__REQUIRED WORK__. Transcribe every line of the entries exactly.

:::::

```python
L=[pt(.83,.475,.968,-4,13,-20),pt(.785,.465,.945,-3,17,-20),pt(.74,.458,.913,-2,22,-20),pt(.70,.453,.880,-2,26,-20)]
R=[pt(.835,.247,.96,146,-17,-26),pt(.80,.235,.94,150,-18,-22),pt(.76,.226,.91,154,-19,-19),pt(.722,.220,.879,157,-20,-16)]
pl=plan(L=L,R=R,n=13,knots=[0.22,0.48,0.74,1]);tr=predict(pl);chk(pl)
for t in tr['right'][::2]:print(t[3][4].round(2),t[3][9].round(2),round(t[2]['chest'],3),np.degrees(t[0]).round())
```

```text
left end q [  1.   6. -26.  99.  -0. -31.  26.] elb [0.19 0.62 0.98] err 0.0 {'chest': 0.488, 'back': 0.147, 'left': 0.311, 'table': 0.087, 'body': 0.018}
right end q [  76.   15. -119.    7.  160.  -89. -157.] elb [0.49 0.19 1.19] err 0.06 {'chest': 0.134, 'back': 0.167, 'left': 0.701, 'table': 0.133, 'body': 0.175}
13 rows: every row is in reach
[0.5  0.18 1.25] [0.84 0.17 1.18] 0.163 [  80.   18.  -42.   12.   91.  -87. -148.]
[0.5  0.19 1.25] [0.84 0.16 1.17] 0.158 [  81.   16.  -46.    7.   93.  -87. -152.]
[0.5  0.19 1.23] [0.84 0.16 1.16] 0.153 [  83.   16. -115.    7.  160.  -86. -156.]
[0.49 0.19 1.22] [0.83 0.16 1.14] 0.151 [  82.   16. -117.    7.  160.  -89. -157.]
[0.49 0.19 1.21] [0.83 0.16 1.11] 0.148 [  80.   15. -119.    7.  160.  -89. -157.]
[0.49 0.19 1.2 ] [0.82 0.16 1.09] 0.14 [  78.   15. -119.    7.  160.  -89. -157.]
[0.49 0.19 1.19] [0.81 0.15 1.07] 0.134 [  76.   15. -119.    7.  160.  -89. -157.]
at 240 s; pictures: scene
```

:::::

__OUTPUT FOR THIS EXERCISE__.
```python
L=[pt(.83,.475,.968,-4,13,-20),pt(.785,.465,.945,-3,17,-20),pt(.74,.458,.913,-2,22,-20),pt(.70,.453,.880,-2,26,-20)]
R=[pt(.835,.247,.96,146,-17,-26),pt(.80,.235,.94,150,-18,-22),pt(.76,.226,.91,154,-19,-19),pt(.722,.220,.879,157,-20,-16)]
pl=plan(L=L,R=R,n=13,knots=[0.22,0.48,0.74,1]);tr=predict(pl);chk(pl)
for t in tr['right'][::2]:print(t[3][4].round(2),t[3][9].round(2),round(t[2]['chest'],3),np.degrees(t[0]).round())
```

```text
left end q [  1.   6. -26.  99.  -0. -31.  26.] elb [0.19 0.62 0.98] err 0.0 {'chest': 0.488, 'back': 0.147, 'left': 0.311, 'table': 0.087, 'body': 0.018}
right end q [  76.   15. -119.    7.  160.  -89. -157.] elb [0.49 0.19 1.19] err 0.06 {'chest': 0.134, 'back': 0.167, 'left': 0.701, 'table': 0.133, 'body': 0.175}
13 rows: every row is in reach
[0.5  0.18 1.25] [0.84 0.17 1.18] 0.163 [  80.   18.  -42.   12.   91.  -87. -148.]
[0.5  0.19 1.25] [0.84 0.16 1.17] 0.158 [  81.   16.  -46.    7.   93.  -87. -152.]
[0.5  0.19 1.23] [0.84 0.16 1.16] 0.153 [  83.   16. -115.    7.  160.  -86. -156.]
[0.49 0.19 1.22] [0.83 0.16 1.14] 0.151 [  82.   16. -117.    7.  160.  -89. -157.]
[0.49 0.19 1.21] [0.83 0.16 1.11] 0.148 [  80.   15. -119.    7.  160.  -89. -157.]
[0.49 0.19 1.2 ] [0.82 0.16 1.09] 0.14 [  78.   15. -119.    7.  160.  -89. -157.]
[0.49 0.19 1.19] [0.81 0.15 1.07] 0.134 [  76.   15. -119.    7.  160.  -89. -157.]
at 240 s; pictures: scene
```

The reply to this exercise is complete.